I'm confused about the two equations:
$$PE_{G}=G\frac{m1*m2}{r}$$

$$PE_{G}=mgh$$

When do you use either of these equations? Can these two equations be used interchangeably or not? Also, I think I remember reading somewhere that you need to use the 1st equation when the problem involves large masses and the 2nd equation when the problem is just talking about things on Earth.

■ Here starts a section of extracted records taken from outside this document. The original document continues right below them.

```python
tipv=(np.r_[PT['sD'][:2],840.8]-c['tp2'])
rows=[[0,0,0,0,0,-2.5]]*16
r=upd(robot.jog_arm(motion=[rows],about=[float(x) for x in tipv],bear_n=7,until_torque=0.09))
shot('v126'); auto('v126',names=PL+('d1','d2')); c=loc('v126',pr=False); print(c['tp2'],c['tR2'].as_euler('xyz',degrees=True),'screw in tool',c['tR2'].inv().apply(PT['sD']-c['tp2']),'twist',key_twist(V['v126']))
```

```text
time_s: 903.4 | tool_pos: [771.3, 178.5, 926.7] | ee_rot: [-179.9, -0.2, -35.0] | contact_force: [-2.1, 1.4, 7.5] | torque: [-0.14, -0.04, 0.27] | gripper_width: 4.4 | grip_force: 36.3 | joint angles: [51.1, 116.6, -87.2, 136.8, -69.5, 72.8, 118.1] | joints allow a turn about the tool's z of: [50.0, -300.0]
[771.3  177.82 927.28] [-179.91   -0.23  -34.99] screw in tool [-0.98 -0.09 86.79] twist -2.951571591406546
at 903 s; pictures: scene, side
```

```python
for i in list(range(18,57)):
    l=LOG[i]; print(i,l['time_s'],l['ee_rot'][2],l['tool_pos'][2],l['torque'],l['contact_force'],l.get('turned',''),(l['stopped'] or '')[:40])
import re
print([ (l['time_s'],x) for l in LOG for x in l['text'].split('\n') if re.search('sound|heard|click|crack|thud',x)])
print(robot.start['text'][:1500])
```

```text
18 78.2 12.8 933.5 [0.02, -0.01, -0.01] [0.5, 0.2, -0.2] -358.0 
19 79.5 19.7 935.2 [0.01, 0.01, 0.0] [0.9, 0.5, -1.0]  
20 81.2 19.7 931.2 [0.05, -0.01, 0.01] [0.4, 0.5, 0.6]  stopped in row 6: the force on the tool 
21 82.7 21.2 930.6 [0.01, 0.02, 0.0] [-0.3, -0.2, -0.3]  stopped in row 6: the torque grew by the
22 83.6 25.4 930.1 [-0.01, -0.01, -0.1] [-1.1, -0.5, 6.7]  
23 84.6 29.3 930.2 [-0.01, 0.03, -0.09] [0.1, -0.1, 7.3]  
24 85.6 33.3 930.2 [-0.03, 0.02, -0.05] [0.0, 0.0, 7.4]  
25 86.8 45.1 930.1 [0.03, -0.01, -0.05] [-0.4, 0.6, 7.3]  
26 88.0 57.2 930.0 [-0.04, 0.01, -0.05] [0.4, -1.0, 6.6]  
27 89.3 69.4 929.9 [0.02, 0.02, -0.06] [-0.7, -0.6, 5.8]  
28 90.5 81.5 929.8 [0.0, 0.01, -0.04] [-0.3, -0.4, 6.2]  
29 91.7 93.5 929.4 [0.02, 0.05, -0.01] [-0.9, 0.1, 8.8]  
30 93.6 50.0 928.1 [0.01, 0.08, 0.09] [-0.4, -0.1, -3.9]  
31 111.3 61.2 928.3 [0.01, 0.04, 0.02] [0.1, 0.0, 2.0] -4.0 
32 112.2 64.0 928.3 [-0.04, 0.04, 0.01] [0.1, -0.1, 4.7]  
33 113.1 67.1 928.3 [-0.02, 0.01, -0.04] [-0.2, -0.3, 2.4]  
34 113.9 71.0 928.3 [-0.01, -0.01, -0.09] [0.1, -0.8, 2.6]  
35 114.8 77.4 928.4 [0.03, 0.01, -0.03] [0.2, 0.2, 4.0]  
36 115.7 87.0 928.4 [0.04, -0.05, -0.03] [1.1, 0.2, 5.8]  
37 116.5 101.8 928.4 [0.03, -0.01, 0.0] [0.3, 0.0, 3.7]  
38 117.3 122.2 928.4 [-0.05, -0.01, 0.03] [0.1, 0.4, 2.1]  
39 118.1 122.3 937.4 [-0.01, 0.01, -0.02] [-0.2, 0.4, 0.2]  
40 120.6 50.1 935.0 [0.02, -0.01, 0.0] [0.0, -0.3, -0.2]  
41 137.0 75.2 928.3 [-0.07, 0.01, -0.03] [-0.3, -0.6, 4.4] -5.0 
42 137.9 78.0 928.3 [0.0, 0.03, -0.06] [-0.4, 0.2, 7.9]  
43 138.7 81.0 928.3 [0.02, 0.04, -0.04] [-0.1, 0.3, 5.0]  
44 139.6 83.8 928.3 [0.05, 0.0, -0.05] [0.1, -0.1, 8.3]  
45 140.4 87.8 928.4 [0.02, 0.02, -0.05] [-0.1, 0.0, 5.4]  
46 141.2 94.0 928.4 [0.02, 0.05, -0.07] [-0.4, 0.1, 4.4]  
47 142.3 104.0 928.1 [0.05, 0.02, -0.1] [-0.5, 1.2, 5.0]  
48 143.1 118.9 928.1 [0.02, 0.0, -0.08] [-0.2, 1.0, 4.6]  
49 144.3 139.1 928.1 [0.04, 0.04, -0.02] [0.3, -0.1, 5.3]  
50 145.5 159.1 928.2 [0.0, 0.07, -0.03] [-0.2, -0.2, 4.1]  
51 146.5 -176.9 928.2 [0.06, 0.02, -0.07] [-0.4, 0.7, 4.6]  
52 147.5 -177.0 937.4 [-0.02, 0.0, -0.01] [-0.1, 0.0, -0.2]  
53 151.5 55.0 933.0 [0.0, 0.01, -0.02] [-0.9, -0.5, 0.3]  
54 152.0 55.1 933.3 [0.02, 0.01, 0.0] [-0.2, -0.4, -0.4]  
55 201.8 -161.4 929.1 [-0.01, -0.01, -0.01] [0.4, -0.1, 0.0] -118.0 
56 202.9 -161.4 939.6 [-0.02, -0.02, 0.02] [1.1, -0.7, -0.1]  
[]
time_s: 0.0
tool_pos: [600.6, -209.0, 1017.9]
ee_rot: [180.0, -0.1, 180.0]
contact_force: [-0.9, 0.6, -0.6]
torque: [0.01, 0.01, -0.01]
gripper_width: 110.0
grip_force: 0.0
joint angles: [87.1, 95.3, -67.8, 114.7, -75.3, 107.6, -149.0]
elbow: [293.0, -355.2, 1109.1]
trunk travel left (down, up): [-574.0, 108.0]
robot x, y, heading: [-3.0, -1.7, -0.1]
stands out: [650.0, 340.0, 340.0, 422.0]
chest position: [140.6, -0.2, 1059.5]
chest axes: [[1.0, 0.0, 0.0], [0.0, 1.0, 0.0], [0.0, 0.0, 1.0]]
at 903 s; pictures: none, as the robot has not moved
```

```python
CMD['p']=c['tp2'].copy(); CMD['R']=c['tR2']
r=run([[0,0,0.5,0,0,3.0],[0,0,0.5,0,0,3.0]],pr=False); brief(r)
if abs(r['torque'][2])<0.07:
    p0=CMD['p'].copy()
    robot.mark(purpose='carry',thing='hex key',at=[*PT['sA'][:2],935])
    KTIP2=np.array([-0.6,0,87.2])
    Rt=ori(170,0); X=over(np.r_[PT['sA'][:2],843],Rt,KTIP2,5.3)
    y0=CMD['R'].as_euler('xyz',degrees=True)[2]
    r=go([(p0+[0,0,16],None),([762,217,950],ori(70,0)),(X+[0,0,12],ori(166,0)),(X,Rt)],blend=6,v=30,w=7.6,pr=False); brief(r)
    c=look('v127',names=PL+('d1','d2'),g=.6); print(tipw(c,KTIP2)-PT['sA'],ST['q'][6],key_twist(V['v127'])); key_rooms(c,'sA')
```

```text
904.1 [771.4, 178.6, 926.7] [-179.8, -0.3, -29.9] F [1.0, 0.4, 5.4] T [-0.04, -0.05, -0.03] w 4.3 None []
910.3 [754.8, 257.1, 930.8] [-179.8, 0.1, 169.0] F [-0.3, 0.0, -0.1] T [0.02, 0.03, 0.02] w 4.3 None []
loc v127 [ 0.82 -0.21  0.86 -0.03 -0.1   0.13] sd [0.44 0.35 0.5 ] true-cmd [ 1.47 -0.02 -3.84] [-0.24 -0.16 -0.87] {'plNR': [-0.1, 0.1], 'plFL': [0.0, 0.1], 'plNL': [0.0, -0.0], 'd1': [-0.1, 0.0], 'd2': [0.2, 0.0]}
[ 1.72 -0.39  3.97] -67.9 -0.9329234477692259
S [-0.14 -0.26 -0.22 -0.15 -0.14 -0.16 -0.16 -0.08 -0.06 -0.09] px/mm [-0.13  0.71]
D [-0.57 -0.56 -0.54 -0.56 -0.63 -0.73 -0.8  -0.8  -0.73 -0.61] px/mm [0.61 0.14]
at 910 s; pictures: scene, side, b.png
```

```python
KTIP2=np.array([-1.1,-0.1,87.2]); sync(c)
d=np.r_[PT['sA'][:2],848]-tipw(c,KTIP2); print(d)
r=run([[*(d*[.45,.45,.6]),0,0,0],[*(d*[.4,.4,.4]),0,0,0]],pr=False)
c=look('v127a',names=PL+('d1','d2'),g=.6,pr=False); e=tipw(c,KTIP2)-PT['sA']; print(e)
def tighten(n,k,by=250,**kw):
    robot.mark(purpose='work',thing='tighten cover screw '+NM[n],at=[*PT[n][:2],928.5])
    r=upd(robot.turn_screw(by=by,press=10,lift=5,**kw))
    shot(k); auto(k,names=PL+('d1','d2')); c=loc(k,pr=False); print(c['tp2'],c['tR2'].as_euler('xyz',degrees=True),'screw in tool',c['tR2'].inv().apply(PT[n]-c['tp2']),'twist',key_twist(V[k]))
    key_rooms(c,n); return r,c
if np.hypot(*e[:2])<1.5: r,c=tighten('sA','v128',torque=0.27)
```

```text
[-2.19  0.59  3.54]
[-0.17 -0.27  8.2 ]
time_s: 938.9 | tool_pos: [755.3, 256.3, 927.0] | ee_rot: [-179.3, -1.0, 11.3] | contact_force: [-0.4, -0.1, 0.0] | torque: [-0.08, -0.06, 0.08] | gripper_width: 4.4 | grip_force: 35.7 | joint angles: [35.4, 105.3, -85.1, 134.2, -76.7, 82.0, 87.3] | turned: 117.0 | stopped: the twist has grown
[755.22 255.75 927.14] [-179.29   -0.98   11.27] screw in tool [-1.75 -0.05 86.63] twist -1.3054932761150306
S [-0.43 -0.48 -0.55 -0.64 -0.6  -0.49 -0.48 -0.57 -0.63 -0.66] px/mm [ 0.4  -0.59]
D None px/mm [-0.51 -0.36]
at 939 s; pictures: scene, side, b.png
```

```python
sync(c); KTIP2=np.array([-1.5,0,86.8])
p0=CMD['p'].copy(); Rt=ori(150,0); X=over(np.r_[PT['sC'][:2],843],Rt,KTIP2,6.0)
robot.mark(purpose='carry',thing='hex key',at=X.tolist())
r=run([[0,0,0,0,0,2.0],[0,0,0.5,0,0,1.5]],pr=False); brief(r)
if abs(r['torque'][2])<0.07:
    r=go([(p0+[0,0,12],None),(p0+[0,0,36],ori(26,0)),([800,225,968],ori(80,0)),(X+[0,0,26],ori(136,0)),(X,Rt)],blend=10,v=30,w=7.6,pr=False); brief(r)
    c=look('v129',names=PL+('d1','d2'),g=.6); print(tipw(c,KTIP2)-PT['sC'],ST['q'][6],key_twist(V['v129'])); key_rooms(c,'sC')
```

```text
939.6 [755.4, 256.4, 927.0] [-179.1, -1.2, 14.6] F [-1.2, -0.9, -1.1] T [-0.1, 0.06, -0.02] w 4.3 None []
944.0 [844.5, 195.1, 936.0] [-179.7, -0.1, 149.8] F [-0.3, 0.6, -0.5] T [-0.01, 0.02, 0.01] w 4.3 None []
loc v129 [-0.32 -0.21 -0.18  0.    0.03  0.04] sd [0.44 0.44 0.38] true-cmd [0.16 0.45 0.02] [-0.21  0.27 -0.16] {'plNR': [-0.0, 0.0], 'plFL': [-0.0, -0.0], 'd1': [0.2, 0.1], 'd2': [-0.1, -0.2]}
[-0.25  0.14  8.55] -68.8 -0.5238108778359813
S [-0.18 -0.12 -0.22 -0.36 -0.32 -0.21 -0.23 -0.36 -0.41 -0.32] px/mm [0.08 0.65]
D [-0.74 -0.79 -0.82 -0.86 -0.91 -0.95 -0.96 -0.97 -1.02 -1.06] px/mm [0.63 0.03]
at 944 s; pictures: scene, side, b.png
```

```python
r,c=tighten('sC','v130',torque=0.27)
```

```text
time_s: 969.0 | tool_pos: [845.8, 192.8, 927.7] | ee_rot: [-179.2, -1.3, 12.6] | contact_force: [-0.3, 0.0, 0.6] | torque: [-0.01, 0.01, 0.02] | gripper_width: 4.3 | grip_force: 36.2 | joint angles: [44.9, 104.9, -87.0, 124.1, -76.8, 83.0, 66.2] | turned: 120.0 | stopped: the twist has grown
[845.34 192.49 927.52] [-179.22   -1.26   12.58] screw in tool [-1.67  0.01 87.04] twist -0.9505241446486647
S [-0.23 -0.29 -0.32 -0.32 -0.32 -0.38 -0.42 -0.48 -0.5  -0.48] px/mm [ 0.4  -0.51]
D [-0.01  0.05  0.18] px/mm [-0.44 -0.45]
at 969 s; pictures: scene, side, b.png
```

Does anyone mind explaining when to use each of these equations and when not to? Why does it matter? Thanks.

 

[da_willem]

The potential energy of two (spherical) masses a distance r apart actually contains a minus sign such that the closer the two masses are the less potential energy they have. You might know that you can freely add a constant to this expression as only differences in potential energy are observable.

$$-G \frac{m_1 m_2}{r}$$

When close to the Earth's surface (r=R+h, with R the radius of the eart and h the height above the Earth's surface) you can approximate

$$-1/r \approx -\frac{2}{R} + \frac{R+h}{R^2} = -\frac{1}{R} + \frac{h}{R^2}$$

Using this in the above expression for the potential energy (with m_2 = M is the Earth's mass) we get

$$G \frac{m M h}{R^2}$$

plus some constant that can be ignored (as remarked above). Now, calling the factor

$$g \equiv G \frac{M}{R^2} \approx 9,8 m/s^2$$

we get the second expression for the potential energy near the Earth's surface:

$$mgh$$

 

[da_willem]

So concerning your question, the second expression you quote is an approximation of the first (more general) expression. It is a valid approximation only close to the surface of some mass where the approximation I made in the above derivation is applicable.